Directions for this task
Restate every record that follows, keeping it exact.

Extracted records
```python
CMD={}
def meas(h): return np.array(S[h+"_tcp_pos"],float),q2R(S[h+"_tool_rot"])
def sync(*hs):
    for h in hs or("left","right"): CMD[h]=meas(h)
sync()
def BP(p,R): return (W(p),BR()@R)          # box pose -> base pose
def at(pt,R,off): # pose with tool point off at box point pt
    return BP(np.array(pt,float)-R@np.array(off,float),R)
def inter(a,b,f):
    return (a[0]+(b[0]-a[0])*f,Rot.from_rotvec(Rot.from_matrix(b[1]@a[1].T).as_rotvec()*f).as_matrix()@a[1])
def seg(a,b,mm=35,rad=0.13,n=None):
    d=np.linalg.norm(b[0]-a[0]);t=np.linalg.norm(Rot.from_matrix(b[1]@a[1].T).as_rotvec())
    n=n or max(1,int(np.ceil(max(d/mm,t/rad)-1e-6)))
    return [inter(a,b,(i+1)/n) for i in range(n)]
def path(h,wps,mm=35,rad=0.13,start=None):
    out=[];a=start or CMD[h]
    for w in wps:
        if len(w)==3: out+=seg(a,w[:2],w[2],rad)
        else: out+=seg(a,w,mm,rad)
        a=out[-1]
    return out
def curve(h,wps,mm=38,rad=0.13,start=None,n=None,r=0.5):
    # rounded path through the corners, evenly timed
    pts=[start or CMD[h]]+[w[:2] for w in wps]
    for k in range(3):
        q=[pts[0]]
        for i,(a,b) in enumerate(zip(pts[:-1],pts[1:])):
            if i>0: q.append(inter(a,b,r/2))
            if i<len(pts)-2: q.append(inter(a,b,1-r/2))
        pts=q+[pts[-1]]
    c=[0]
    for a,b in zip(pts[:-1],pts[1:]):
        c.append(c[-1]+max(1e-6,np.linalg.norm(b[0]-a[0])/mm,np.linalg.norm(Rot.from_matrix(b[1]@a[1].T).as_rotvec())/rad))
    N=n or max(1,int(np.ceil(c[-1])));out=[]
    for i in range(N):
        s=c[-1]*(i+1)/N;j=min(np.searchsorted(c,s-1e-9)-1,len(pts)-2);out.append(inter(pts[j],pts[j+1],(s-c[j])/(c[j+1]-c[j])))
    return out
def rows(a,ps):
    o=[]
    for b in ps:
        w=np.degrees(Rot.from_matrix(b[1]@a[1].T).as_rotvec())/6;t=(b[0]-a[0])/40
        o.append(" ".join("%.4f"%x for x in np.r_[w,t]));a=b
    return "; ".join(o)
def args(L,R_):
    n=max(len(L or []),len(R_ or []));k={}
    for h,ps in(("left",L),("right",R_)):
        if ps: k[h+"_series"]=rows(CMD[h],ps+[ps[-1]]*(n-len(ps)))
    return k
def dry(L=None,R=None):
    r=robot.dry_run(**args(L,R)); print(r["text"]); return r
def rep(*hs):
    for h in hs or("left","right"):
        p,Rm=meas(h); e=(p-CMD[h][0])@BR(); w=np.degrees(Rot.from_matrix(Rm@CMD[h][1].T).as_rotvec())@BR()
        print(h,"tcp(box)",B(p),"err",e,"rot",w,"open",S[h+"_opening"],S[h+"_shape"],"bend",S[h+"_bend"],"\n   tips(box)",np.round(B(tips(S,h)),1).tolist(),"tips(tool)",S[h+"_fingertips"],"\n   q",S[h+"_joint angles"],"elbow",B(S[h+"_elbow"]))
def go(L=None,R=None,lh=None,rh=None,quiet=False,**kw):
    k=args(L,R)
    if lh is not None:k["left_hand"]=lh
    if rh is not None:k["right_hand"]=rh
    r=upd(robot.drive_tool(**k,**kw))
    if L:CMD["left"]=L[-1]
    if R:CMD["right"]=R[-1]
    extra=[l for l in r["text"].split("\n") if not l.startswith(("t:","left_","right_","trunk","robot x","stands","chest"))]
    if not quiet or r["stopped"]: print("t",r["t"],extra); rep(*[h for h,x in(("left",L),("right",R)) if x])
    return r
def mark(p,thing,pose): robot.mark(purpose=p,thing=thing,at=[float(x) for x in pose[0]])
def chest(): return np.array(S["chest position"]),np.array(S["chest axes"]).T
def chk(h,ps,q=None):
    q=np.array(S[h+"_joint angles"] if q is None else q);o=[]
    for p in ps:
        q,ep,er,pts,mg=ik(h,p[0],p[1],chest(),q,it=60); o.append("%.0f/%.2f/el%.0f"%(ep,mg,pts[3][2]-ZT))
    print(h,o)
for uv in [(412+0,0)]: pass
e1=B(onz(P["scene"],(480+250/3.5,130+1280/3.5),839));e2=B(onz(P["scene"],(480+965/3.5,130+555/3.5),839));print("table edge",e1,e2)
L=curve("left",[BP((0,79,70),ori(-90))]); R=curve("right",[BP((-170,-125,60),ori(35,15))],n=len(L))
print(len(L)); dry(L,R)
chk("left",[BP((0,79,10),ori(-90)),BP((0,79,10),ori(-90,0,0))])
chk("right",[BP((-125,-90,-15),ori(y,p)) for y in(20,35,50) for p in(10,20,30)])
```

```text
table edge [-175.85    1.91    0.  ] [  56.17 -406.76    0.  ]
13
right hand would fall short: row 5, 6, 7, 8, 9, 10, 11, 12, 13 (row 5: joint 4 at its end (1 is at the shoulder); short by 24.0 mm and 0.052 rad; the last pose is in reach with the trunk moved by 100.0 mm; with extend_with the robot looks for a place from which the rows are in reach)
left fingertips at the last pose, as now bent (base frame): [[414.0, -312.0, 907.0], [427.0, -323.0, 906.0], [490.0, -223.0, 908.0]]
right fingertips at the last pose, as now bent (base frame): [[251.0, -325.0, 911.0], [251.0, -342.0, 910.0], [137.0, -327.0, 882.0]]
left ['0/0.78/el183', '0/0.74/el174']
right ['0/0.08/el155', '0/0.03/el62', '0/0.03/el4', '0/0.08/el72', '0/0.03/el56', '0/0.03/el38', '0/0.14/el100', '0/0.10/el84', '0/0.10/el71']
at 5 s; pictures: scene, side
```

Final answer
```python
CMD={}
def meas(h): return np.array(S[h+"_tcp_pos"],float),q2R(S[h+"_tool_rot"])
def sync(*hs):
    for h in hs or("left","right"): CMD[h]=meas(h)
sync()
def BP(p,R): return (W(p),BR()@R)          # box pose -> base pose
def at(pt,R,off): # pose with tool point off at box point pt
    return BP(np.array(pt,float)-R@np.array(off,float),R)
def inter(a,b,f):
    return (a[0]+(b[0]-a[0])*f,Rot.from_rotvec(Rot.from_matrix(b[1]@a[1].T).as_rotvec()*f).as_matrix()@a[1])
def seg(a,b,mm=35,rad=0.13,n=None):
    d=np.linalg.norm(b[0]-a[0]);t=np.linalg.norm(Rot.from_matrix(b[1]@a[1].T).as_rotvec())
    n=n or max(1,int(np.ceil(max(d/mm,t/rad)-1e-6)))
    return [inter(a,b,(i+1)/n) for i in range(n)]
def path(h,wps,mm=35,rad=0.13,start=None):
    out=[];a=start or CMD[h]
    for w in wps:
        if len(w)==3: out+=seg(a,w[:2],w[2],rad)
        else: out+=seg(a,w,mm,rad)
        a=out[-1]
    return out
def curve(h,wps,mm=38,rad=0.13,start=None,n=None,r=0.5):
    # rounded path through the corners, evenly timed
    pts=[start or CMD[h]]+[w[:2] for w in wps]
    for k in range(3):
        q=[pts[0]]
        for i,(a,b) in enumerate(zip(pts[:-1],pts[1:])):
            if i>0: q.append(inter(a,b,r/2))
            if i<len(pts)-2: q.append(inter(a,b,1-r/2))
        pts=q+[pts[-1]]
    c=[0]
    for a,b in zip(pts[:-1],pts[1:]):
        c.append(c[-1]+max(1e-6,np.linalg.norm(b[0]-a[0])/mm,np.linalg.norm(Rot.from_matrix(b[1]@a[1].T).as_rotvec())/rad))
    N=n or max(1,int(np.ceil(c[-1])));out=[]
    for i in range(N):
        s=c[-1]*(i+1)/N;j=min(np.searchsorted(c,s-1e-9)-1,len(pts)-2);out.append(inter(pts[j],pts[j+1],(s-c[j])/(c[j+1]-c[j])))
    return out
def rows(a,ps):
    o=[]
    for b in ps:
        w=np.degrees(Rot.from_matrix(b[1]@a[1].T).as_rotvec())/6;t=(b[0]-a[0])/40
        o.append(" ".join("%.4f"%x for x in np.r_[w,t]));a=b
    return "; ".join(o)
def args(L,R_):
    n=max(len(L or []),len(R_ or []));k={}
    for h,ps in(("left",L),("right",R_)):
        if ps: k[h+"_series"]=rows(CMD[h],ps+[ps[-1]]*(n-len(ps)))
    return k
def dry(L=None,R=None):
    r=robot.dry_run(**args(L,R)); print(r["text"]); return r
def rep(*hs):
    for h in hs or("left","right"):
        p,Rm=meas(h); e=(p-CMD[h][0])@BR(); w=np.degrees(Rot.from_matrix(Rm@CMD[h][1].T).as_rotvec())@BR()
        print(h,"tcp(box)",B(p),"err",e,"rot",w,"open",S[h+"_opening"],S[h+"_shape"],"bend",S[h+"_bend"],"\n   tips(box)",np.round(B(tips(S,h)),1).tolist(),"tips(tool)",S[h+"_fingertips"],"\n   q",S[h+"_joint angles"],"elbow",B(S[h+"_elbow"]))
def go(L=None,R=None,lh=None,rh=None,quiet=False,**kw):
    k=args(L,R)
    if lh is not None:k["left_hand"]=lh
    if rh is not None:k["right_hand"]=rh
    r=upd(robot.drive_tool(**k,**kw))
    if L:CMD["left"]=L[-1]
    if R:CMD["right"]=R[-1]
    extra=[l for l in r["text"].split("\n") if not l.startswith(("t:","left_","right_","trunk","robot x","stands","chest"))]
    if not quiet or r["stopped"]: print("t",r["t"],extra); rep(*[h for h,x in(("left",L),("right",R)) if x])
    return r
def mark(p,thing,pose): robot.mark(purpose=p,thing=thing,at=[float(x) for x in pose[0]])
def chest(): return np.array(S["chest position"]),np.array(S["chest axes"]).T
def chk(h,ps,q=None):
    q=np.array(S[h+"_joint angles"] if q is None else q);o=[]
    for p in ps:
        q,ep,er,pts,mg=ik(h,p[0],p[1],chest(),q,it=60); o.append("%.0f/%.2f/el%.0f"%(ep,mg,pts[3][2]-ZT))
    print(h,o)
for uv in [(412+0,0)]: pass
e1=B(onz(P["scene"],(480+250/3.5,130+1280/3.5),839));e2=B(onz(P["scene"],(480+965/3.5,130+555/3.5),839));print("table edge",e1,e2)
L=curve("left",[BP((0,79,70),ori(-90))]); R=curve("right",[BP((-170,-125,60),ori(35,15))],n=len(L))
print(len(L)); dry(L,R)
chk("left",[BP((0,79,10),ori(-90)),BP((0,79,10),ori(-90,0,0))])
chk("right",[BP((-125,-90,-15),ori(y,p)) for y in(20,35,50) for p in(10,20,30)])
```

```text
table edge [-175.85    1.91    0.  ] [  56.17 -406.76    0.  ]
13
right hand would fall short: row 5, 6, 7, 8, 9, 10, 11, 12, 13 (row 5: joint 4 at its end (1 is at the shoulder); short by 24.0 mm and 0.052 rad; the last pose is in reach with the trunk moved by 100.0 mm; with extend_with the robot looks for a place from which the rows are in reach)
left fingertips at the last pose, as now bent (base frame): [[414.0, -312.0, 907.0], [427.0, -323.0, 906.0], [490.0, -223.0, 908.0]]
right fingertips at the last pose, as now bent (base frame): [[251.0, -325.0, 911.0], [251.0, -342.0, 910.0], [137.0, -327.0, 882.0]]
left ['0/0.78/el183', '0/0.74/el174']
right ['0/0.08/el155', '0/0.03/el62', '0/0.03/el4', '0/0.08/el72', '0/0.03/el56', '0/0.03/el38', '0/0.14/el100', '0/0.10/el84', '0/0.10/el71']
at 5 s; pictures: scene, side
```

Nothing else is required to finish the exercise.